A recombinant rabies virus expressing vesicular stomatitis virus glycoprotein fails to protect against rabies virus infection

Abstract

To investigate the importance of the rabies virus (RV) glycoprotein (G) in protection against rabies, we constructed a recombinant RV (rRV) in which the RV G ecto- and transmembrane domains were replaced with the corresponding regions of vesicular stomatitis virus (VSV) glycoprotein (rRV-VSV-G). We were able to recover rRV-VSV-G and found that particle production was equal to rRV. However, the budding of the chimeric virus was delayed and infectious titers were reduced 10-fold compared with the parental rRV strain containing RV G. Biochemical analysis showed equal replication rates of both viruses, and similar amounts of wild-type and chimeric G were present in the respective viral particles.

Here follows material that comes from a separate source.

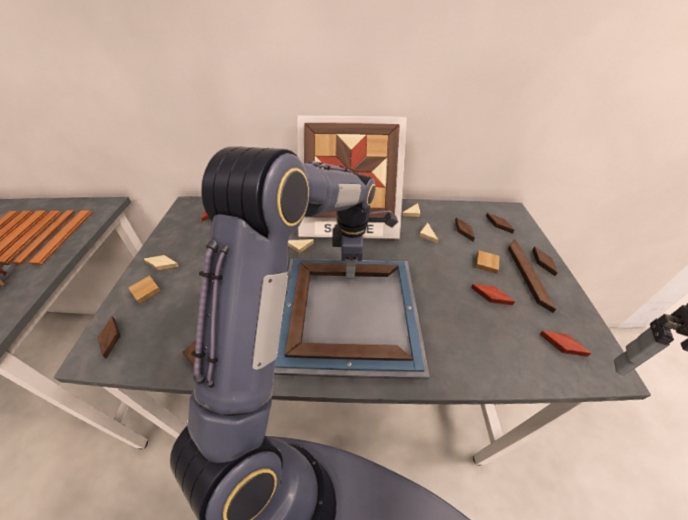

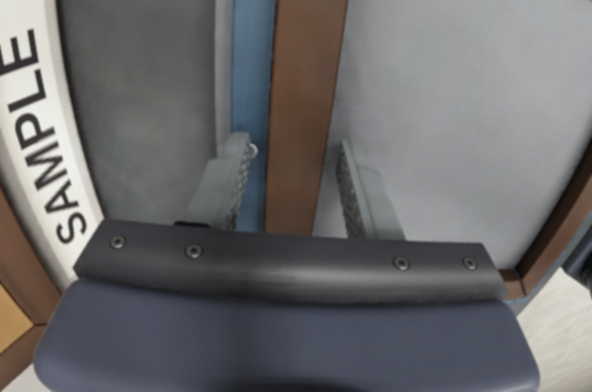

Additional studies were performed to determine whether the immune response against rRV-VSV-G was sufficient to protect against rabies. Mice were primed with rRV or rRV-VSV-G and challenged with a pathogenic strain of RV 12 days later. Similar immune responses against the internal viral proteins of both viruses indicated successful infection. All mice receiving the rRV vaccine survived the challenge, whereas immunization with rRV-VSV-G did not induce protection. The results confirm the crucial role of RV G in an RV vaccine.

Figure 1

(A) Genome of rRV and rRV-VSV-G. RV SAD L16 was modified to contain a SmaI site upstream of the RV G gene and a NheI site upstream of the ψ region. rRV-VSV-G was created by replacing the RV G ecto- and transmembrane domains with those of VSV G by using a newly created HpaI site. (B) Expression of RV G and VSV G by rRVs. BSR cells were infected with rRV or rRV-VSV-G (moi of 0.1) and immunostained 48 h later with anti-RV-G, anti-VSV-G, or anti-RV-N antibody. Light field pictures are shown for anti-RV-G and anti-VSV-G.

Figure 2

One-step growth curves of rRV and rRV-VSV-G. BSR cells were infected with an moi of 10 with either rRV (♦) or rRV-VSV-G (▪). Supernatant (100 μl) was taken at 8, 16, 24, 48, and 72 h after infection and titered in duplicate.

Figure 3

Northern blot analysis of rRVs. BSR cells were infected with rRV or rRV-VSV-G (moi of 1), and total RNA was isolated 24 h later. RNA was separated by electrophoresis and transferred to a nylon membrane that was hybridized with a probe specific for RV-N (A), VSV-G (B), or a cDNA fragment spanning the entire RV-ψ and a portion of the RV-L gene (ψ + L) (C). G/L = RV G + L bicistronic RNA, L = RV L, G = glycoprotein, N = RV-N.

Figure 4

Comparison of foci size between rRV and rRV-VSV-G. BSR cells were infected with rRV and rRV-VSV-G (moi of 0.1). Cells were fixed 48 h after infection and immunostained with an RV-N-specific antibody. (A) rRV. (B) rRV-VSV-G.

Figure 5

Particle production and infectious titers of rRV and rRV-VSV-G. BSR cells were infected with rRV (A) or rRV-VSV-G (B) at an moi of 50 and labeled with [³⁵S]methionine for 24 h over 4–28, 28–52, or 52–78 h. Labeled virions were purified twice over 20% (vol/vol) sucrose and disrupted. Then the viral proteins were separated by SDS/PAGE. Gels were analyzed by PhosphorImaging, and viral proteins were quantified. The ratio of N protein to M protein (N/M) per virus was determined along with the ratios of N protein to G protein (N/G). The lane with the highest amount of N protein was determined for each virus and set to equal 100 (N ratio lane) and the other values were calculated in proportion to 100. The N ratios of rRV and rRV-VSV-G were compared and estimated in the particles row. A portion of the initial supernatant was used to determine the infectious titer at each time point (titer).

Figure 6

Transport kinetics of cVSV-G. Infected cells were pulsed with [³⁵S]methionine for 10 min and chased for 0, 30, 40, 50, 60, 90, or 120 min. Cell extracts were incubated with or without endo H for 4 h at 37°C and immunoprecipitated with an RV G endoplasmic tail-specific antibody. Proteins were separated by SDS/PAGE and analyzed by PhosphorImaging. Endo H + or − indicates with or without endo H.

Figure 7

ELISA analysis of mouse sera against RV RNP and RV G. Sera were collected 9 days after priming from all mice and analyzed for reactivity against RV G (A) or RV RNP (B). Sera from each mouse were run in duplicate. Graphs represent the average of 10 mice per group with the error bars representing standard deviations.